Critical infrastructure, government, defense, and the defense industrial base will be at the top of the targeting list. US critical infrastructure is absolutely part of that target set — Iranian APT groups are known to be opportunistic, acquiring exploits and collaborating with ransomware groups to gain network access, and the threshold for retaliation following Khamenei's death will be very high. Pro-Iran hacktivist groups — including Handala Hack Team, Cyber Islamic Resistance, RipperSec, APT IRAN, and Cyber Fattah — have announced coordinated cyber operations against Israeli and regional targets. While large-scale independently verified intrusions had not been confirmed as of March 9, organizations should not mistake this for low risk.

Watch for each major group's distinct TTPs: Peach Sandstorm, APT34, MuddyWater, Cotton Sandstorm, and APT42 each have established patterns for initial access and lateral movement. Also watch for new hacktivist fronts emerging — this is typically a signal of where Iran is directing its efforts, as seen previously with Homeland Justice in Albania and Moses Staff targeting Israel.

What to Watch

When the digital blackout lifts, look for scanning, brute forcing, password spraying, and probing against your networks as early signals of Iranian cyber forces re-operationalizing. A temporal overlap between the blackout lifting and increased probing against previously untargeted networks would be a significant indicator. DDoS campaigns may also be an early signal. Ensure all public-facing technologies are patched — you can't control geopolitics, but you can control your exposure.

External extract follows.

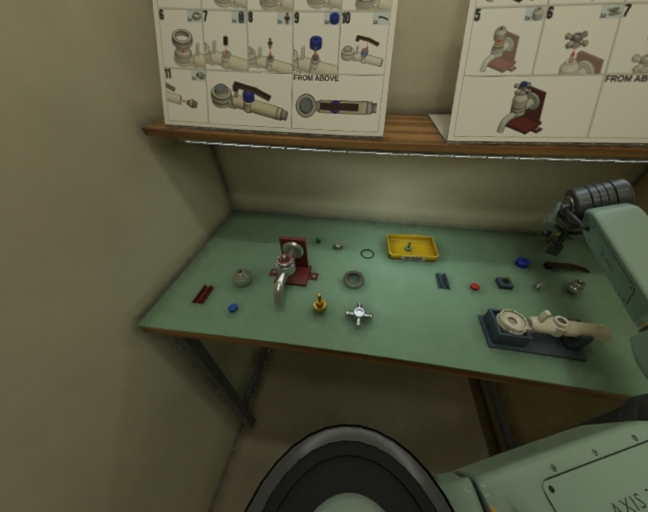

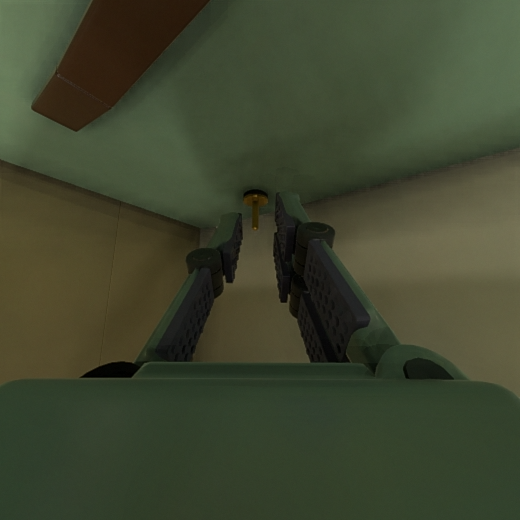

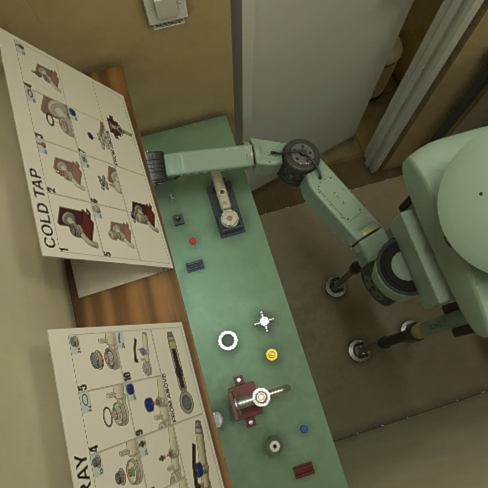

Additionally, watch for infrastructure repurposing: groups known for traditional espionage may suddenly shift to IO-driven domains, as seen after June 2025 when espionage infrastructure pivoted to hybrid theft-and-influence operations.

Expert Assessment: What Happens Next

Based on analysis from Dr. Christopher Ahlberg’s conversation with former MI6 Director Sir Alex Younger.

Three scenarios are in play — not mutually exclusive, and each with distinct implications for organizations managing risk.

Scenario 1 — Bomb, Declare Victory, and Leave

The US achieves air supremacy, conducts a sustained campaign of precision strikes against remaining target banks, forces the Strait of Hormuz open using naval power, and exits. The suppressive effect on Iranian will and capacity — particularly once B-52s can operate over Iran with impunity — should not be underestimated. This scenario has a faster resolution timeline but risks leaving unresolved instability.

Resilience question: What is the operational and financial impact of a 30- to 60-day Strait closure across our critical dependencies?

Scenario 2 — A “Venezuela-Style” Deal

This is assessed as the scenario Trump is most actively angling for. Iran's new leadership — cornered economically, facing military degradation, and aware that 80% of government revenue derives from hydrocarbons now at risk — has strong incentives to negotiate. Pezeshkian's public apology, the IRGC's repudiation of it, and Trump's calls for unconditional surrender may be the opening moves of a negotiation rather than signs of irreconcilable positions. Any deal would almost certainly require zero enrichment and the transfer of Iran's 400-plus kilograms of highly enriched uranium.

Resilience question: If a deal emerges within weeks, how does your organization's risk posture need to shift — and are your stakeholders prepared for rapid de-escalation as well as escalation?

Scenario 3 — Revolution or Fragmentation

Revolutions always appear unthinkable before they happen and inevitable afterward. No obvious opposition leader has emerged, but fragmentation doesn't always begin at the center. Given Iran's profound ethnic diversity, insurgencies could take hold in the periphery. This is the highest-uncertainty, highest-consequence scenario. The street-level infrastructure for suppressing domestic unrest remains stubbornly intact — but the Iranian population knows this regime ordered mass killings of unarmed protesters, and something is permanently broken in that relationship.

Resilience question: Are we prepared for high-impact, low-probability incidents such as sudden infrastructure disruption, terrorist violence, or regional fragmentation affecting operations across Iraq, the Gulf, and beyond?